L’excès, et cetera de Michel Surya aux éditions L’Extrême contemporain est le premier livre en vers de cet auteur marquant, notamment par ses récits, et bien entendu par ses essais, tels Georges Bataille, la mort à l’œuvre qu’on n’aura jamais fini de relire ; L’autre Blanchot – L’écriture de jour, l’écriture de nuit ; ou les Matériologies. L’excès, et cetera est, nous dit-on, une ritournelle en deux mouvements. Le premier : Vers. Le deuxième : Envers. Chaque poème (chaque séquence) s’achève sur : [et cetera]. Il y en a 33 (22 + 11). Dans le premier mouvement, chacun est introduit par : [une date, suivie d’un nombre] – de [54, I] à [54, XI] en passant par [54, II à X ; 82, I à VIII ; 09 I et II ; 82, IX]. Comme il est question de « la mise au monde d’un nouveau-né », je remarque que Michel Surya est né en 1954. Mais en ce qui concerne les nombres 82 et 09, j’ignore à quoi ils renvoient, et peu importe, car ce qui entraîne est de l’ordre du rythme – et du son : bruits de langue, faisant revenir certains mots qui ne peuvent être pris à la légère. [54, IV – fragment] : « […] /…sitôt enfant / sitôt toi soit / : à l’état de foutre pas encore assez défoutré / dégrossi / (résultat : ni plus ni moins né) / (pire plus tard : fait homme) / comment en cet état de ni encore ni assez (c’est selon) / prendre le parti de délivrer autrui de toi / au lieu de te délivrer toi d’autrui / dilemme de qui est mi- mal- mort- / : né l’a été l’est le sera de tout temps / monstre toi d’abord & à n’en pas douter / monstruosité le reste & pour faire bonne figure / & avoir un peu du reste à toi / […] » Comme j’ai parlé de montage, il nous faut maintenant extraire trois autres fragments – le premier dans Envers : 2. « hospitalisé une fois plus tard il écrira / mille & un mots mais illisibles / soit ce qu’il voulait & / : écrire & / : qu’on ne le lût pas ni / : lui-même se relire surtout / qu’on ne le lût plus ni lui se lise / qu’on ne l’entendit pas ni lui s’entende / d’aucune façon dans un cas comme dans l’autre / idiot à la puissance deux / doublant la puissance qu’il aurait eu de l’être / de celle de ne pas moins rendre autrui aussi / : idiot / [et cetera] »
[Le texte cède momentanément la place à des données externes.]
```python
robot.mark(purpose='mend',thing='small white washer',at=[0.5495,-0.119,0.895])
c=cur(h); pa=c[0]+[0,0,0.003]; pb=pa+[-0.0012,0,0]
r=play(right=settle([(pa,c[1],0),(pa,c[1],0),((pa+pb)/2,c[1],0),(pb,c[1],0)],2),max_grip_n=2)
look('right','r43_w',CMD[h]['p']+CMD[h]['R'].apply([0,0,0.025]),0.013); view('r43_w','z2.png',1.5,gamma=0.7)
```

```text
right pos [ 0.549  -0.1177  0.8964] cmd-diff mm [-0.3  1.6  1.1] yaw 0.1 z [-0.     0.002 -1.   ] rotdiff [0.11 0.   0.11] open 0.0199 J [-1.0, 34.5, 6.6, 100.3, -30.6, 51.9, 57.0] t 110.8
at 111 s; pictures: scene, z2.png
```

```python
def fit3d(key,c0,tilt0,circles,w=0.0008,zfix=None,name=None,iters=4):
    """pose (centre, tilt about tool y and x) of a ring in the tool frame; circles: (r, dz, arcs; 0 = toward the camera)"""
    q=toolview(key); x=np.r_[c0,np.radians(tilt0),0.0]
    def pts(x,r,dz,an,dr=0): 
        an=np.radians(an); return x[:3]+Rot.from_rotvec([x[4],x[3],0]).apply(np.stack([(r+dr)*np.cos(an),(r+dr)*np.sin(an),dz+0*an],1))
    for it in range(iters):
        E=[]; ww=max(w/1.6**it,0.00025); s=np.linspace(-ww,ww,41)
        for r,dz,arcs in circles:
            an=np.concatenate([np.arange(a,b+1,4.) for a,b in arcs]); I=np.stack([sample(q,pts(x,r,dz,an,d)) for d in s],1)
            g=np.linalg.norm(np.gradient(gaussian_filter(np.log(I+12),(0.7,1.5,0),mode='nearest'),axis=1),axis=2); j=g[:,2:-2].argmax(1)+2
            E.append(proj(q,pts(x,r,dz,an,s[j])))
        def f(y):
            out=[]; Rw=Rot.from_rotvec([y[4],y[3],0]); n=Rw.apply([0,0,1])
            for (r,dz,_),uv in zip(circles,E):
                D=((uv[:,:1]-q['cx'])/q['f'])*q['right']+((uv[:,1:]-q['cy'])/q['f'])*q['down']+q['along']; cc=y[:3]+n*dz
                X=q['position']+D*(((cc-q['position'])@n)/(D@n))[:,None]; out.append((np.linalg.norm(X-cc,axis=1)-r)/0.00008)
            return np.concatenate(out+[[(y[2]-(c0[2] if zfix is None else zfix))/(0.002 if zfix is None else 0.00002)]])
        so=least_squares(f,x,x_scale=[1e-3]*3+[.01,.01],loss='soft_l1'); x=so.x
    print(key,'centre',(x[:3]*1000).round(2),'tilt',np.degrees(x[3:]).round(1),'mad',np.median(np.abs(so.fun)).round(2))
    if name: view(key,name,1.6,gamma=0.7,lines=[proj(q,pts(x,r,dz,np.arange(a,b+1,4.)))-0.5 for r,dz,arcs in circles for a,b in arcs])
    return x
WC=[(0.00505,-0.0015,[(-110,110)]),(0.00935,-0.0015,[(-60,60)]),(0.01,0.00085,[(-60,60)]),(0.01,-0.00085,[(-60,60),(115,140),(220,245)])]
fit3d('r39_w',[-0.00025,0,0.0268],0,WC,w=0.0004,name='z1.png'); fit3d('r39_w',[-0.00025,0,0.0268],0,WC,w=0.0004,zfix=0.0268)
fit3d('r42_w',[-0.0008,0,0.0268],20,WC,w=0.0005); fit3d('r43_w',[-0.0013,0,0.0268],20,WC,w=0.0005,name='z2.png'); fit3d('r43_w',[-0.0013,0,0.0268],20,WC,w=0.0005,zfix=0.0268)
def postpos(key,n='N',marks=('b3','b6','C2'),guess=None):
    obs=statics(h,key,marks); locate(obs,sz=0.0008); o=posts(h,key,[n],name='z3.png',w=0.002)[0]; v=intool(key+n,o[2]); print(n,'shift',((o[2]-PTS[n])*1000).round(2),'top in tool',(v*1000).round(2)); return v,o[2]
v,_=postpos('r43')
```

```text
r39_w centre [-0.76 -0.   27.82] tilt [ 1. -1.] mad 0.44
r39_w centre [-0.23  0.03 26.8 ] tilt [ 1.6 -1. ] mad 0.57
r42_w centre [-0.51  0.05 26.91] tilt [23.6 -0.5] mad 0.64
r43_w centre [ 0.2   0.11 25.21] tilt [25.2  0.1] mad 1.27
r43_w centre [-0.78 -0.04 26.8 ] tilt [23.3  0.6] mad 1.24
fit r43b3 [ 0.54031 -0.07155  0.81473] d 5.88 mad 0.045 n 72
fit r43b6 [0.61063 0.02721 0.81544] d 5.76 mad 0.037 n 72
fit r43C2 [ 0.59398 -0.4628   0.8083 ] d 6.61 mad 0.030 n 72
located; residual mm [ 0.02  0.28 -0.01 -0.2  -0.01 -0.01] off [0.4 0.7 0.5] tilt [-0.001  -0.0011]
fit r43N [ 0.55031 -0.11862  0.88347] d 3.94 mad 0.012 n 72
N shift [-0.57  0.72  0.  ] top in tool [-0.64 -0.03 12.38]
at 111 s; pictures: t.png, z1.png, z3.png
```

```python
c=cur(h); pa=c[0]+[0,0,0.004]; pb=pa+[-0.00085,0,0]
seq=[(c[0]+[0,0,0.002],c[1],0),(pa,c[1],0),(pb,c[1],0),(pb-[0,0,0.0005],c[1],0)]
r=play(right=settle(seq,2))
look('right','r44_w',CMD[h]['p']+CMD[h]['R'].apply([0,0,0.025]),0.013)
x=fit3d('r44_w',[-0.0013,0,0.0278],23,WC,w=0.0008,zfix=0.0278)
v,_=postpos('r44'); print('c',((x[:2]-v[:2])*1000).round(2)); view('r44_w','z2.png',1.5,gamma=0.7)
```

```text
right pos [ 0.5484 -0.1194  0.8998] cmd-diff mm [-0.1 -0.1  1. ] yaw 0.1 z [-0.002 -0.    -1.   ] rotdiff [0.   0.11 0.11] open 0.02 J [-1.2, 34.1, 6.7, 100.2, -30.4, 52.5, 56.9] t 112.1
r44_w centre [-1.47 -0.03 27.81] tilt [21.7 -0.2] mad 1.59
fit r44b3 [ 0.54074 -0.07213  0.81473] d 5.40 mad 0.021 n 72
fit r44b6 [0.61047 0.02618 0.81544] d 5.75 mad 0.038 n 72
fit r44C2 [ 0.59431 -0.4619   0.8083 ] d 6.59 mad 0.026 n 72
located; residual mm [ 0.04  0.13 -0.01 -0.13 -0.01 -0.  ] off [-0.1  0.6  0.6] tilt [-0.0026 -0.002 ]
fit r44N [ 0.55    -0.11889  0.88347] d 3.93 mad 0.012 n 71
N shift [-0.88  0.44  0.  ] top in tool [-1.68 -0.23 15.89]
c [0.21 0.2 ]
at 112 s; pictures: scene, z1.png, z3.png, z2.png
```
Le deuxième sur le rabat – appât plutôt qu’explication : « Mise au monde […] d’un ­sujet parlant, s’auto-enfantant et contre tout ce qui s’y oppose, au moyen de la ­parole. Parole excédentaire qui ­s’effondre et s’affirme tout au long du poème, se heur­tant à une musicalité abrupte, à une douceur déconcertante aussi. ­Excès à son tour retourné, ressaisi à même la langue – l’expérience traumatique échouant à rendre muet. » L’Extrême contemporain est une collection, fondée en 1988 chez Belin par Michel Deguy, dont certains auteurs, certaines autrices (Petr Král, Paul Celan, Martine Broda, Jerome Rothenberg…, sans parler d’Emily Dickinson ou d’Eschyle) devraient être en bonne place dans toute bibliothèque ouverte aux choses de la « po&sie ». Deguy nous manque et il est heureux que sa collection ait été relancée en son absence, devenant de plus maison d’édition à laquelle on souhaite bonne chance.

Le troisième et dernier, en extrayant de L’excès, et cetera quelques vers où, comme par hasard, se trouve le mot bruit : [82, V] « bas bruit bas mal basses pensées / minces sensations même / (bruit mal pensées) / paix qui sait mais pas toute pourtant / pas assez la paix pour l’être pourtant toute enfin / ladite tête forte encore mais comme distante / ou séparée / dudit corps / pensant certes mais comme hors tout & toi / – pensée ou état de pensée – / laquelle tête & tienne macère maugrée maudit / ladite douceur dudit corps en sang ni / : bruit mal pensée sensation / & parce qu’il fuit s’épanche se répand d’où / : du cœur d’à côté d’ailleurs d’où / peu importe / c’est tout toujours que tu as raté / qui t’es raté / qui rate jusqu’à te tuer / [et cetera] »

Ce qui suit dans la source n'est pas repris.